US-Behörden ermitteln gegen Apex Logistics wegen Nvidia-Chip-Schmuggels

US-Behörden ermitteln gegen Apex Logistics, eine grosse asiatische Tochterfirma von Kühne+Nagel mit Sitz in Singapur, wegen Beihilfe zum Schmuggel von Nvidia-KI-Chips nach China. Der Vorwurf betrifft den illegalen Transport kompletter Server-Racks im Jahr 2024 unter Umgehung der US-Exportbeschränkungen. Der Logistikkonzern kooperiert vollumfänglich mit den Ermittlern.

US-Behörden nehmen Apex Logistics ins Visier

Der weltweite Chip-Krieg hat den Logistiksektor erreicht.

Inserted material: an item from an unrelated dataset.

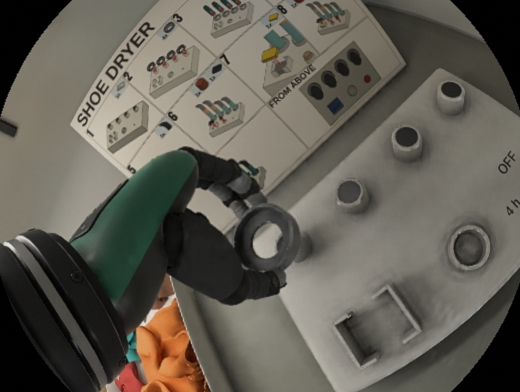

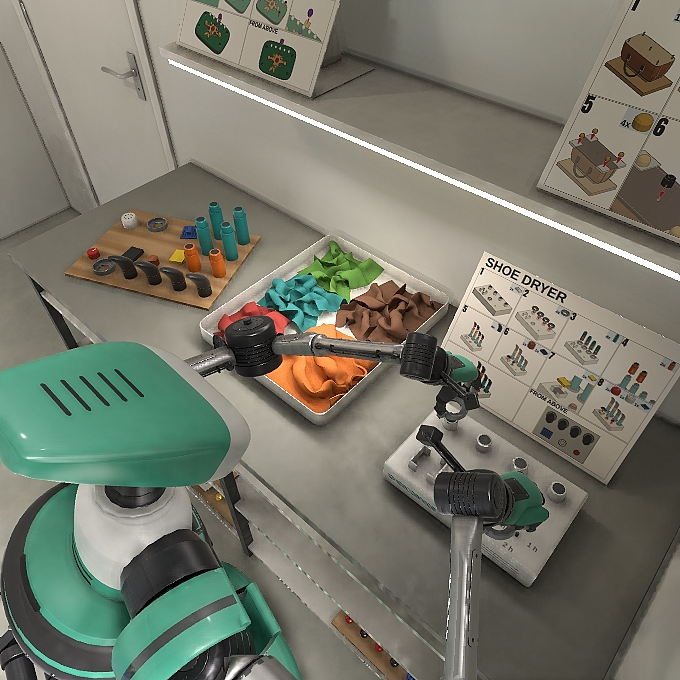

Die in Singapur ansässige Tochtergesellschaft des Schweizer Logistikkonzerns Kühne+Nagel soll in den illegalen Transport wertvoller Halbleiter des US-Technologiekonzerns Nvidia nach China verwickelt sein.

Im Zentrum der Untersuchung stehen Vorwürfe, wonach Apex im Verlauf des Jahres 2024 ganze Serversysteme und Gestelle (Racks) ausgeführt hat, die von Super Micro Computer gefertigt wurden. Die US-Regierung untersagt den Export modernster KI-Chips nach China bereits seit 2022, um den technologischen Vorsprung des Landes zu wahren und eine militärische Aufrüstung zu verhindern. Dennoch entstand seither ein florierender Schwarzmarkt für diese Hochleistungskomponenten.

Falsche Kennzeichnungen und verschlungene Transportwege

Um die strikten Ausfuhrkontrollen der US-Behörden zu umgehen, bedienten sich die Verantwortlichen ausgeklügelter Verschleierungstaktiken. Laut den Berichten nutzten zwei ehemalige Mitarbeiter des Logistikunternehmens falsche Kennzeichnungen für den Transport von Gestellen, die für chinesische Rechenzentren bestimmt waren. Durch diese Deklaration fielen die Racks scheinbar nicht mehr unter die strengen Exportvorschriften.

Auch die geographischen Routen dienten der Verwirrung. Die in Taiwan hergestellten Komponenten wurden zunächst in die USA verfrachtet, von dort in einen anderen asiatischen Staat ausserhalb Chinas transportiert, weiter nach Hongkong geleitet und schliesslich in die Volksrepublik eingeführt. Betroffen ist laut Angaben von Apex Logistics eine kleinere Anzahl von Lieferungen aus dem Jahr 2024, wobei in den Berichten von knapp 50 Transporten die Rede ist.

Reaktion von Kühne+Nagel und Kursreaktion an der Börse

Der Mutterkonzern reagierte umgehend auf die Vorwürfe. Die für die fraglichen Transporte zuständigen Personen haben das Unternehmen Apex kurz nach Bekanntwerden der Untersuchung verlassen. Ein Sprecher des Logistikriesen bestätigte gegenüber der Nachrichtenagentur AWP die behördlichen Ermittlungen und betonte die vollumfängliche Kooperation der Tochterfirma.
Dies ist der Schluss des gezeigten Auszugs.